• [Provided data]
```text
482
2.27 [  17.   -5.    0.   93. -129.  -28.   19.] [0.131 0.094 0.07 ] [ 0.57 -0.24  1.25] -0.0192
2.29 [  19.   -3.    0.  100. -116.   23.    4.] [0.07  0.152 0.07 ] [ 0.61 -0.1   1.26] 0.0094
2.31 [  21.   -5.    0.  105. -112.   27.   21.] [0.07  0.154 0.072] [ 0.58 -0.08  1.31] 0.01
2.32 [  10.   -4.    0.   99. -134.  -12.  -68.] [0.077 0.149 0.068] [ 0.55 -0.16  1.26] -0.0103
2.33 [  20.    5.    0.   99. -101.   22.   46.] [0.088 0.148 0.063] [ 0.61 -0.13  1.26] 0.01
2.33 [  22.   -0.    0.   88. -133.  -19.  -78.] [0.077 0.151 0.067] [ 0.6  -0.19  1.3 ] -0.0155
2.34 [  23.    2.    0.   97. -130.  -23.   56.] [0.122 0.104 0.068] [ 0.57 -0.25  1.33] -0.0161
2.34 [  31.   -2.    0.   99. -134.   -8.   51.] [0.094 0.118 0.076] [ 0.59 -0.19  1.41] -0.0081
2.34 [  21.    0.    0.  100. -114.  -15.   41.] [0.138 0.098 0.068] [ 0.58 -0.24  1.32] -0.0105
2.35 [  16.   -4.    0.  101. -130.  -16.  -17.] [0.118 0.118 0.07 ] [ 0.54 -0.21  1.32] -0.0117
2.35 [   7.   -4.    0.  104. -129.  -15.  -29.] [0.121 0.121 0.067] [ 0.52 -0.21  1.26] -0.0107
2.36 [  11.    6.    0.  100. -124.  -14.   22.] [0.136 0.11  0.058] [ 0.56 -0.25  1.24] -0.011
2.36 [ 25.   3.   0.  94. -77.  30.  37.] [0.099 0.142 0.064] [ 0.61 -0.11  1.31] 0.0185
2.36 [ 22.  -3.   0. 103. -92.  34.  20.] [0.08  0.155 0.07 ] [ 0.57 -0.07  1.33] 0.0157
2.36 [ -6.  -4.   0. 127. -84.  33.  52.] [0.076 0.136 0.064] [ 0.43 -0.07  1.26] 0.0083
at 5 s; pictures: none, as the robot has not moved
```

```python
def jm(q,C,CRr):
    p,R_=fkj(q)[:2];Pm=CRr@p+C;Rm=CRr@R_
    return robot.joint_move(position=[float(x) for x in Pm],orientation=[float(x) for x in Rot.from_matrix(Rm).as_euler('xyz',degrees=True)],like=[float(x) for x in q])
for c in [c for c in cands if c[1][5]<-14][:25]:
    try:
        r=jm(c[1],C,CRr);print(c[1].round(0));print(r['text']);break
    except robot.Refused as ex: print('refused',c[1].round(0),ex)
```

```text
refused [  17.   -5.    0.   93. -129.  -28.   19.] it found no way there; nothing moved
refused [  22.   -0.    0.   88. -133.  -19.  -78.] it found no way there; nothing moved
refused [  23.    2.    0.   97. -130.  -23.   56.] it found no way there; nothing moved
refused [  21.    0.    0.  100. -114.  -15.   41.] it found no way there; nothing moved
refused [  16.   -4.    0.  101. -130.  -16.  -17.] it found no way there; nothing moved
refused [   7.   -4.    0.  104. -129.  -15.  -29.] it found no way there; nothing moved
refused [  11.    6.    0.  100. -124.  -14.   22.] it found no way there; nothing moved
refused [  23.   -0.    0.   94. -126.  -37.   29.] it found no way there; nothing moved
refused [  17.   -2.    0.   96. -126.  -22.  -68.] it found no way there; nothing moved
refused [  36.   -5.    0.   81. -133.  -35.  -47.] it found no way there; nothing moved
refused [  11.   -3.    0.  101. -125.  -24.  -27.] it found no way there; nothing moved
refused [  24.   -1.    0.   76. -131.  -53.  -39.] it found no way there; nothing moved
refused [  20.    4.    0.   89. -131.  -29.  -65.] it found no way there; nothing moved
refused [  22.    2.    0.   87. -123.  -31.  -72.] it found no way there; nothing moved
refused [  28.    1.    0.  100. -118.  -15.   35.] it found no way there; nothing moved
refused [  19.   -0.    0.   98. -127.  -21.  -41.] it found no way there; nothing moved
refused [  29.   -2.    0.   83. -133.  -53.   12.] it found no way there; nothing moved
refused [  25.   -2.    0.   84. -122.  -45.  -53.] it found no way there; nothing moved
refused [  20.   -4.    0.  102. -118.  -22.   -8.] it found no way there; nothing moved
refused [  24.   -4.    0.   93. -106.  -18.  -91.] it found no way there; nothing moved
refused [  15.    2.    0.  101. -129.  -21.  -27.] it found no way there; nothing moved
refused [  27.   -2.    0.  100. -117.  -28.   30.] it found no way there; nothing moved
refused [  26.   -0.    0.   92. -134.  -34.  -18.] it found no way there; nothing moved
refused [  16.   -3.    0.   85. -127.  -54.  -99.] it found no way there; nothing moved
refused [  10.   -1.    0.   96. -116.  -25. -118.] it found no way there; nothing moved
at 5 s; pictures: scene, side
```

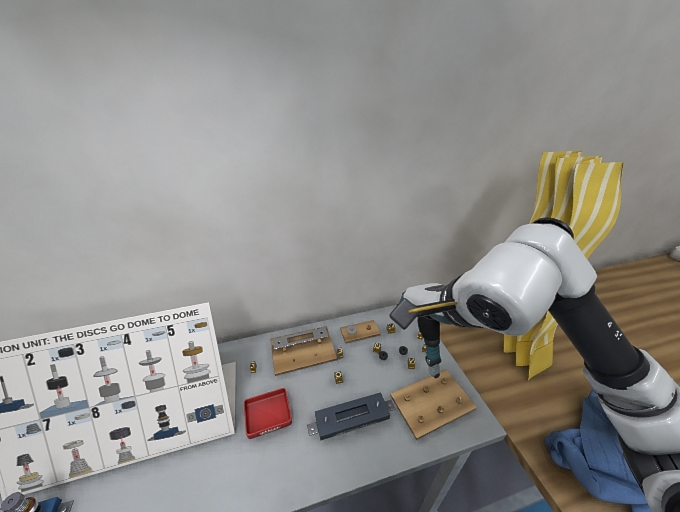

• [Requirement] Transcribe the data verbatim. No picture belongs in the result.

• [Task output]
```text
482
2.27 [  17.   -5.    0.   93. -129.  -28.   19.] [0.131 0.094 0.07 ] [ 0.57 -0.24  1.25] -0.0192
2.29 [  19.   -3.    0.  100. -116.   23.    4.] [0.07  0.152 0.07 ] [ 0.61 -0.1   1.26] 0.0094
2.31 [  21.   -5.    0.  105. -112.   27.   21.] [0.07  0.154 0.072] [ 0.58 -0.08  1.31] 0.01
2.32 [  10.   -4.    0.   99. -134.  -12.  -68.] [0.077 0.149 0.068] [ 0.55 -0.16  1.26] -0.0103
2.33 [  20.    5.    0.   99. -101.   22.   46.] [0.088 0.148 0.063] [ 0.61 -0.13  1.26] 0.01
2.33 [  22.   -0.    0.   88. -133.  -19.  -78.] [0.077 0.151 0.067] [ 0.6  -0.19  1.3 ] -0.0155
2.34 [  23.    2.    0.   97. -130.  -23.   56.] [0.122 0.104 0.068] [ 0.57 -0.25  1.33] -0.0161
2.34 [  31.   -2.    0.   99. -134.   -8.   51.] [0.094 0.118 0.076] [ 0.59 -0.19  1.41] -0.0081
2.34 [  21.    0.    0.  100. -114.  -15.   41.] [0.138 0.098 0.068] [ 0.58 -0.24  1.32] -0.0105
2.35 [  16.   -4.    0.  101. -130.  -16.  -17.] [0.118 0.118 0.07 ] [ 0.54 -0.21  1.32] -0.0117
2.35 [   7.   -4.    0.  104. -129.  -15.  -29.] [0.121 0.121 0.067] [ 0.52 -0.21  1.26] -0.0107
2.36 [  11.    6.    0.  100. -124.  -14.   22.] [0.136 0.11  0.058] [ 0.56 -0.25  1.24] -0.011
2.36 [ 25.   3.   0.  94. -77.  30.  37.] [0.099 0.142 0.064] [ 0.61 -0.11  1.31] 0.0185
2.36 [ 22.  -3.   0. 103. -92.  34.  20.] [0.08  0.155 0.07 ] [ 0.57 -0.07  1.33] 0.0157
2.36 [ -6.  -4.   0. 127. -84.  33.  52.] [0.076 0.136 0.064] [ 0.43 -0.07  1.26] 0.0083
at 5 s; pictures: none, as the robot has not moved
```

```python
def jm(q,C,CRr):
    p,R_=fkj(q)[:2];Pm=CRr@p+C;Rm=CRr@R_
    return robot.joint_move(position=[float(x) for x in Pm],orientation=[float(x) for x in Rot.from_matrix(Rm).as_euler('xyz',degrees=True)],like=[float(x) for x in q])
for c in [c for c in cands if c[1][5]<-14][:25]:
    try:
        r=jm(c[1],C,CRr);print(c[1].round(0));print(r['text']);break
    except robot.Refused as ex: print('refused',c[1].round(0),ex)
```

```text
refused [  17.   -5.    0.   93. -129.  -28.   19.] it found no way there; nothing moved
refused [  22.   -0.    0.   88. -133.  -19.  -78.] it found no way there; nothing moved
refused [  23.    2.    0.   97. -130.  -23.   56.] it found no way there; nothing moved
refused [  21.    0.    0.  100. -114.  -15.   41.] it found no way there; nothing moved
refused [  16.   -4.    0.  101. -130.  -16.  -17.] it found no way there; nothing moved
refused [   7.   -4.    0.  104. -129.  -15.  -29.] it found no way there; nothing moved
refused [  11.    6.    0.  100. -124.  -14.   22.] it found no way there; nothing moved
refused [  23.   -0.    0.   94. -126.  -37.   29.] it found no way there; nothing moved
refused [  17.   -2.    0.   96. -126.  -22.  -68.] it found no way there; nothing moved
refused [  36.   -5.    0.   81. -133.  -35.  -47.] it found no way there; nothing moved
refused [  11.   -3.    0.  101. -125.  -24.  -27.] it found no way there; nothing moved
refused [  24.   -1.    0.   76. -131.  -53.  -39.] it found no way there; nothing moved
refused [  20.    4.    0.   89. -131.  -29.  -65.] it found no way there; nothing moved
refused [  22.    2.    0.   87. -123.  -31.  -72.] it found no way there; nothing moved
refused [  28.    1.    0.  100. -118.  -15.   35.] it found no way there; nothing moved
refused [  19.   -0.    0.   98. -127.  -21.  -41.] it found no way there; nothing moved
refused [  29.   -2.    0.   83. -133.  -53.   12.] it found no way there; nothing moved
refused [  25.   -2.    0.   84. -122.  -45.  -53.] it found no way there; nothing moved
refused [  20.   -4.    0.  102. -118.  -22.   -8.] it found no way there; nothing moved
refused [  24.   -4.    0.   93. -106.  -18.  -91.] it found no way there; nothing moved
refused [  15.    2.    0.  101. -129.  -21.  -27.] it found no way there; nothing moved
refused [  27.   -2.    0.  100. -117.  -28.   30.] it found no way there; nothing moved
refused [  26.   -0.    0.   92. -134.  -34.  -18.] it found no way there; nothing moved
refused [  16.   -3.    0.   85. -127.  -54.  -99.] it found no way there; nothing moved
refused [  10.   -1.    0.   96. -116.  -25. -118.] it found no way there; nothing moved
at 5 s; pictures: scene, side
```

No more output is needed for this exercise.